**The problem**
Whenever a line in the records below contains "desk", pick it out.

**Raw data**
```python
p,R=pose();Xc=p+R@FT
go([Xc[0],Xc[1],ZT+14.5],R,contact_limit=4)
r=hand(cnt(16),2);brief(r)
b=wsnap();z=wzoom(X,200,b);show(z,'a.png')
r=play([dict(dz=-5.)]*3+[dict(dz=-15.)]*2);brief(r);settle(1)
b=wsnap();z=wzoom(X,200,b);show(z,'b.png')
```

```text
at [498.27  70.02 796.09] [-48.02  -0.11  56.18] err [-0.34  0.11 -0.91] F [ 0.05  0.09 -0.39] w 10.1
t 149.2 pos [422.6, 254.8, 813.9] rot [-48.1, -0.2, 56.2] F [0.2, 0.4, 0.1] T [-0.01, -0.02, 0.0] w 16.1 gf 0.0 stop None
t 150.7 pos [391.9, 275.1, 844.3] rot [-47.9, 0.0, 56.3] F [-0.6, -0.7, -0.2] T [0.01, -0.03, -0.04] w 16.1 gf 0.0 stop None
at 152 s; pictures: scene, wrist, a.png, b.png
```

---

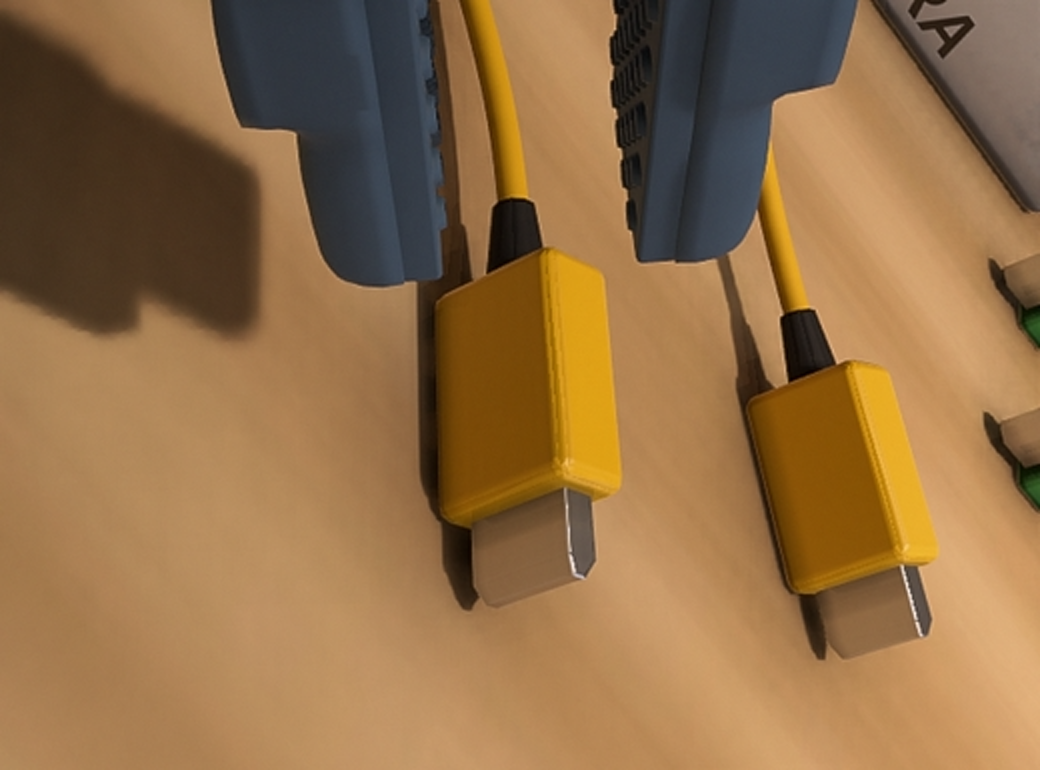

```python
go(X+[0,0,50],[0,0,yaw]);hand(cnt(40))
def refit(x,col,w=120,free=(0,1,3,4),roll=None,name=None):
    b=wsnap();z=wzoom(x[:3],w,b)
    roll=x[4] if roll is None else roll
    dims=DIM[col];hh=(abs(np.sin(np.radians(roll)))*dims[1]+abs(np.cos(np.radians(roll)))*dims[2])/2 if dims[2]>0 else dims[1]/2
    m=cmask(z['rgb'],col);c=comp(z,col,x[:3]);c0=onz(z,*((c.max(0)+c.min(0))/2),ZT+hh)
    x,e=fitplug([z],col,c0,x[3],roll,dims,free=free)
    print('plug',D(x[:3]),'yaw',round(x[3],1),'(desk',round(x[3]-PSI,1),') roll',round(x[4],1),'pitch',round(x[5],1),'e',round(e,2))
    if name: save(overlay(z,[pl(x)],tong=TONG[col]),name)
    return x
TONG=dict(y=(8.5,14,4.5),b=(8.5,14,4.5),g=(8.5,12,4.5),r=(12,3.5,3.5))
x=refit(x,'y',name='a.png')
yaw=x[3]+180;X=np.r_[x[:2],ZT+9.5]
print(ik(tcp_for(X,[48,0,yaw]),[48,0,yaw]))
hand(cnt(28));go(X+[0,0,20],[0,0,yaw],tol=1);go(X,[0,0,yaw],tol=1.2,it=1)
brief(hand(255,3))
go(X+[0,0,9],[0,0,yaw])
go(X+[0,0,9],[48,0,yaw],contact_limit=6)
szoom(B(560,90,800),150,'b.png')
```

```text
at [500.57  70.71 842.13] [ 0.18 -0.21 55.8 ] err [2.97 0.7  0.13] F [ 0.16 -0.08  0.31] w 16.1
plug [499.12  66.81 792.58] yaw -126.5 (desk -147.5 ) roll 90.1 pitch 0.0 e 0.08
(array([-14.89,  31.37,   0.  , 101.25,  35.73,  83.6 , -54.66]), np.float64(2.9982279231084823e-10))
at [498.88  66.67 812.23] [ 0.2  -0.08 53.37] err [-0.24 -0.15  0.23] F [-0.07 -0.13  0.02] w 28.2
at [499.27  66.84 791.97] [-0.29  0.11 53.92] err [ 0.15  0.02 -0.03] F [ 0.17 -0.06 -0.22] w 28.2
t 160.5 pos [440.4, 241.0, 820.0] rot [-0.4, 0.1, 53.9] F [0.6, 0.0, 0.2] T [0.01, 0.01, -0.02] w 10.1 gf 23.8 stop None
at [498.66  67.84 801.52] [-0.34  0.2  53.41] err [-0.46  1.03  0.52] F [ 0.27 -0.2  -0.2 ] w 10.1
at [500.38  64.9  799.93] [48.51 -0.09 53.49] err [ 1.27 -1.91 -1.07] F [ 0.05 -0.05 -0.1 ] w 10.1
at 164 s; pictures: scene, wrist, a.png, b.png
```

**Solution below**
    print('plug',D(x[:3]),'yaw',round(x[3],1),'(desk',round(x[3]-PSI,1),') roll',round(x[4],1),'pitch',round(x[5],1),'e',round(e,2))
plug [499.12  66.81 792.58] yaw -126.5 (desk -147.5 ) roll 90.1 pitch 0.0 e 0.08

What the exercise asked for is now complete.